= Porteous family =

Scottish Borders armigerous family

Arms of Porteous: Azure a thistle between three buck’s heads erased or. Another, older version of the coat of arms omits the thistle.

The Porteous family is a Scottish Borders armigerous family.

==History==
The earliest records for members of the Porteous family in Peeblesshire date back to the early part of the fifteenth century.

The earliest possible reference, according to Lord Lyon King of Arms in Edinburgh, is to a Guillaume Porteuse (later William Porteous), who arrived from Normandy c 1400 under the patronage of the wealthy Fraise family (later to become the Frasers). They had already settled in parts of lowland Scotland, having been granted lands by the King.

The early meaning of the name Porteuse (from the French) was indeed possibly of 'courier' or 'messenger'. But in Scotland, they turned their hand to other trades. In the days when the glens and hamlets of Tweeddale and, later, Annandale were much more densely populated than today, they seem to have pursued various occupations - from millers and blacksmiths to ministers of religion.

The home of early members of the Porteous family for many hundreds of years was Hawkshaw in Peeblesshire. The link to modern day families is as yet unproven. There is some doubt as to how long the family had held the ancestral family home, but it is certain that there was a castle of sorts at Hawkshaw, probably built as no more than a small fortified keep, and intended as a watch tower where a signal fire could be lit to warn of approaching danger. A line of these so-called Peel towers was built in the 1430s across the Tweed valley from Berwick to its source, as a response to the dangers of attacks from the Border reivers. Hawkshaw was one of over two dozen of these in Peeblesshire alone.

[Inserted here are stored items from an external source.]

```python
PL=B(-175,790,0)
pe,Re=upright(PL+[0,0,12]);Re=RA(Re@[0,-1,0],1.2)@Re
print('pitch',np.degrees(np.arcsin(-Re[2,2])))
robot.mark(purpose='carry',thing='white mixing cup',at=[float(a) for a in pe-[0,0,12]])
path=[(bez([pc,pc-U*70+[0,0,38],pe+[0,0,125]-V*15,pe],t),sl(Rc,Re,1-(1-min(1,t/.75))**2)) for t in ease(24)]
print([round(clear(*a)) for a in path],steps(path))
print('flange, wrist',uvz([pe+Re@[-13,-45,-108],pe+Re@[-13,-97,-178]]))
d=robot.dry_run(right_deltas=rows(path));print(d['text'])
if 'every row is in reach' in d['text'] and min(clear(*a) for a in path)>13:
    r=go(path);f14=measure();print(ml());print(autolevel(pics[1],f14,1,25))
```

During the eighteenth century there began a massive migration of families from Scotland, initially to England and Ireland - and eventually to the New World and the newly discovered countries of the British Empire.

The reasons for this were many - and changed considerably during the following three hundred years. The historical background was turbulent and Scotland saw many changes which led to emigration of large numbers of both Highland and Lowland families.

The Lowland Clearances (1760-1830), especially, resulted in a massive movement of poor Scots from the Lowlands to the growing industrial centres of Glasgow and northern England - to Newcastle, Liverpool and eventually to London and other large cities and ports. Families were tempted by the offer of employment in the fast-growing industries which had burgeoned with the coming of the Industrial Revolution and the promise of a higher standard of living.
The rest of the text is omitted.